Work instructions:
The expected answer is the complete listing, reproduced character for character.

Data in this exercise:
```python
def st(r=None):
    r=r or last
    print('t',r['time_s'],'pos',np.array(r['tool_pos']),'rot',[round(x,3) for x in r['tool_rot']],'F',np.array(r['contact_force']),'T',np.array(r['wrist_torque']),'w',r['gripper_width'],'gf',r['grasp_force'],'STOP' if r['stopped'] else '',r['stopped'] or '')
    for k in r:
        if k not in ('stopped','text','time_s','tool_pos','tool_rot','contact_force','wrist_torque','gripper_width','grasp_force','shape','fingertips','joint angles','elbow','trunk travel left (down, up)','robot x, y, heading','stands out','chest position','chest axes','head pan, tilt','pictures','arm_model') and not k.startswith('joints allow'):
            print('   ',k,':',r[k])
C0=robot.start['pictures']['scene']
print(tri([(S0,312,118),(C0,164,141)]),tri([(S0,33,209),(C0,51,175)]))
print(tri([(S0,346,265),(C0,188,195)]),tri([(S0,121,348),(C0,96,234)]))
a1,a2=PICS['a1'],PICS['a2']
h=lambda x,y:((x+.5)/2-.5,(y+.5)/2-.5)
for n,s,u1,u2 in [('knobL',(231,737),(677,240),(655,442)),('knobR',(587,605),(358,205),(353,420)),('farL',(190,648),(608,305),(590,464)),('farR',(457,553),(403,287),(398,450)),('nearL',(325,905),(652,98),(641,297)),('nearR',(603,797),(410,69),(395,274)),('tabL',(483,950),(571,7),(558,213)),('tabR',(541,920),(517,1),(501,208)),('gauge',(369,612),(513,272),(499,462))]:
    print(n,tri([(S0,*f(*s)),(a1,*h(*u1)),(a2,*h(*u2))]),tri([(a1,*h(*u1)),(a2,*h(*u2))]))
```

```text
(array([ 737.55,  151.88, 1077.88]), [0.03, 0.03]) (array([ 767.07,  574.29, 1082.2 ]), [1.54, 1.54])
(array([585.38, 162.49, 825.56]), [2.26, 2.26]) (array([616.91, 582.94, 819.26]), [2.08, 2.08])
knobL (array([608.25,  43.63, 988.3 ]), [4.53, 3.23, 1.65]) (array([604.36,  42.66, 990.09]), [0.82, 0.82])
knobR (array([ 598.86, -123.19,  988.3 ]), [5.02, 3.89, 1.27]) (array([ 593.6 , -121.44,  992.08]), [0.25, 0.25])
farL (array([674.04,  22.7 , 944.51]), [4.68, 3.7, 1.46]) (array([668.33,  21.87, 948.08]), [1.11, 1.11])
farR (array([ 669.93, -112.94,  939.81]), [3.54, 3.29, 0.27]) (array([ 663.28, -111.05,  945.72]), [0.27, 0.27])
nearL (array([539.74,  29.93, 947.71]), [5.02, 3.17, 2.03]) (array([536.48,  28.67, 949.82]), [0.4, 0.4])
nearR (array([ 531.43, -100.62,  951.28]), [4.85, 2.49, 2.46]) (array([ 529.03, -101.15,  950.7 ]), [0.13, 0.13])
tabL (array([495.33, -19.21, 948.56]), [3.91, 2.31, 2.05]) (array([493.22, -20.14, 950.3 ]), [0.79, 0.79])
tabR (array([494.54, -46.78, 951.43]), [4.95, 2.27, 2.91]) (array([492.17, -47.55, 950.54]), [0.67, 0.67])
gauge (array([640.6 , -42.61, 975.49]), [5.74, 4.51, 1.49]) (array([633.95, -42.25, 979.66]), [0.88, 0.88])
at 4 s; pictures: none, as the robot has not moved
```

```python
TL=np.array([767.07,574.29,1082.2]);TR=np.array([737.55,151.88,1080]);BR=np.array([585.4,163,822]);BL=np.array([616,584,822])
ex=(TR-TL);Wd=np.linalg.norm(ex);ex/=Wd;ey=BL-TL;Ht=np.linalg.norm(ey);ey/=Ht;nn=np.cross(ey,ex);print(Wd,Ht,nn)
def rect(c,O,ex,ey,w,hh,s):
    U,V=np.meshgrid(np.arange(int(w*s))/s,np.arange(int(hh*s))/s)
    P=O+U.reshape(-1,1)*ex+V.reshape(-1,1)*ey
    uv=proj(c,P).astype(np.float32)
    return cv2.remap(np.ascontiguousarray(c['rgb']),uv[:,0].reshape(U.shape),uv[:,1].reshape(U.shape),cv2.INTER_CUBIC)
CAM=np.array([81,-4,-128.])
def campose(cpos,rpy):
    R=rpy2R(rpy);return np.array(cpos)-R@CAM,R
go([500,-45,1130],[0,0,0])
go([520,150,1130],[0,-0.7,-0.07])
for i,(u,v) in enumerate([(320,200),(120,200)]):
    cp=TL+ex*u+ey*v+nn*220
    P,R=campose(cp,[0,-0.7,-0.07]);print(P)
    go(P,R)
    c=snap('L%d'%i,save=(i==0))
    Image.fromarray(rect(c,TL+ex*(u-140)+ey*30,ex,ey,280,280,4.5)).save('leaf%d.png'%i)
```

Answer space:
```python
def st(r=None):
    r=r or last
    print('t',r['time_s'],'pos',np.array(r['tool_pos']),'rot',[round(x,3) for x in r['tool_rot']],'F',np.array(r['contact_force']),'T',np.array(r['wrist_torque']),'w',r['gripper_width'],'gf',r['grasp_force'],'STOP' if r['stopped'] else '',r['stopped'] or '')
    for k in r:
        if k not in ('stopped','text','time_s','tool_pos','tool_rot','contact_force','wrist_torque','gripper_width','grasp_force','shape','fingertips','joint angles','elbow','trunk travel left (down, up)','robot x, y, heading','stands out','chest position','chest axes','head pan, tilt','pictures','arm_model') and not k.startswith('joints allow'):
            print('   ',k,':',r[k])
C0=robot.start['pictures']['scene']
print(tri([(S0,312,118),(C0,164,141)]),tri([(S0,33,209),(C0,51,175)]))
print(tri([(S0,346,265),(C0,188,195)]),tri([(S0,121,348),(C0,96,234)]))
a1,a2=PICS['a1'],PICS['a2']
h=lambda x,y:((x+.5)/2-.5,(y+.5)/2-.5)
for n,s,u1,u2 in [('knobL',(231,737),(677,240),(655,442)),('knobR',(587,605),(358,205),(353,420)),('farL',(190,648),(608,305),(590,464)),('farR',(457,553),(403,287),(398,450)),('nearL',(325,905),(652,98),(641,297)),('nearR',(603,797),(410,69),(395,274)),('tabL',(483,950),(571,7),(558,213)),('tabR',(541,920),(517,1),(501,208)),('gauge',(369,612),(513,272),(499,462))]:
    print(n,tri([(S0,*f(*s)),(a1,*h(*u1)),(a2,*h(*u2))]),tri([(a1,*h(*u1)),(a2,*h(*u2))]))
```

```text
(array([ 737.55,  151.88, 1077.88]), [0.03, 0.03]) (array([ 767.07,  574.29, 1082.2 ]), [1.54, 1.54])
(array([585.38, 162.49, 825.56]), [2.26, 2.26]) (array([616.91, 582.94, 819.26]), [2.08, 2.08])
knobL (array([608.25,  43.63, 988.3 ]), [4.53, 3.23, 1.65]) (array([604.36,  42.66, 990.09]), [0.82, 0.82])
knobR (array([ 598.86, -123.19,  988.3 ]), [5.02, 3.89, 1.27]) (array([ 593.6 , -121.44,  992.08]), [0.25, 0.25])
farL (array([674.04,  22.7 , 944.51]), [4.68, 3.7, 1.46]) (array([668.33,  21.87, 948.08]), [1.11, 1.11])
farR (array([ 669.93, -112.94,  939.81]), [3.54, 3.29, 0.27]) (array([ 663.28, -111.05,  945.72]), [0.27, 0.27])
nearL (array([539.74,  29.93, 947.71]), [5.02, 3.17, 2.03]) (array([536.48,  28.67, 949.82]), [0.4, 0.4])
nearR (array([ 531.43, -100.62,  951.28]), [4.85, 2.49, 2.46]) (array([ 529.03, -101.15,  950.7 ]), [0.13, 0.13])
tabL (array([495.33, -19.21, 948.56]), [3.91, 2.31, 2.05]) (array([493.22, -20.14, 950.3 ]), [0.79, 0.79])
tabR (array([494.54, -46.78, 951.43]), [4.95, 2.27, 2.91]) (array([492.17, -47.55, 950.54]), [0.67, 0.67])
gauge (array([640.6 , -42.61, 975.49]), [5.74, 4.51, 1.49]) (array([633.95, -42.25, 979.66]), [0.88, 0.88])
at 4 s; pictures: none, as the robot has not moved
```

```python
TL=np.array([767.07,574.29,1082.2]);TR=np.array([737.55,151.88,1080]);BR=np.array([585.4,163,822]);BL=np.array([616,584,822])
ex=(TR-TL);Wd=np.linalg.norm(ex);ex/=Wd;ey=BL-TL;Ht=np.linalg.norm(ey);ey/=Ht;nn=np.cross(ey,ex);print(Wd,Ht,nn)
def rect(c,O,ex,ey,w,hh,s):
    U,V=np.meshgrid(np.arange(int(w*s))/s,np.arange(int(hh*s))/s)
    P=O+U.reshape(-1,1)*ex+V.reshape(-1,1)*ey
    uv=proj(c,P).astype(np.float32)
    return cv2.remap(np.ascontiguousarray(c['rgb']),uv[:,0].reshape(U.shape),uv[:,1].reshape(U.shape),cv2.INTER_CUBIC)
CAM=np.array([81,-4,-128.])
def campose(cpos,rpy):
    R=rpy2R(rpy);return np.array(cpos)-R@CAM,R
go([500,-45,1130],[0,0,0])
go([520,150,1130],[0,-0.7,-0.07])
for i,(u,v) in enumerate([(320,200),(120,200)]):
    cp=TL+ex*u+ey*v+nn*220
    P,R=campose(cp,[0,-0.7,-0.07]);print(P)
    go(P,R)
    c=snap('L%d'%i,save=(i==0))
    Image.fromarray(rect(c,TL+ex*(u-140)+ey*30,ex,ey,280,280,4.5)).save('leaf%d.png'%i)
```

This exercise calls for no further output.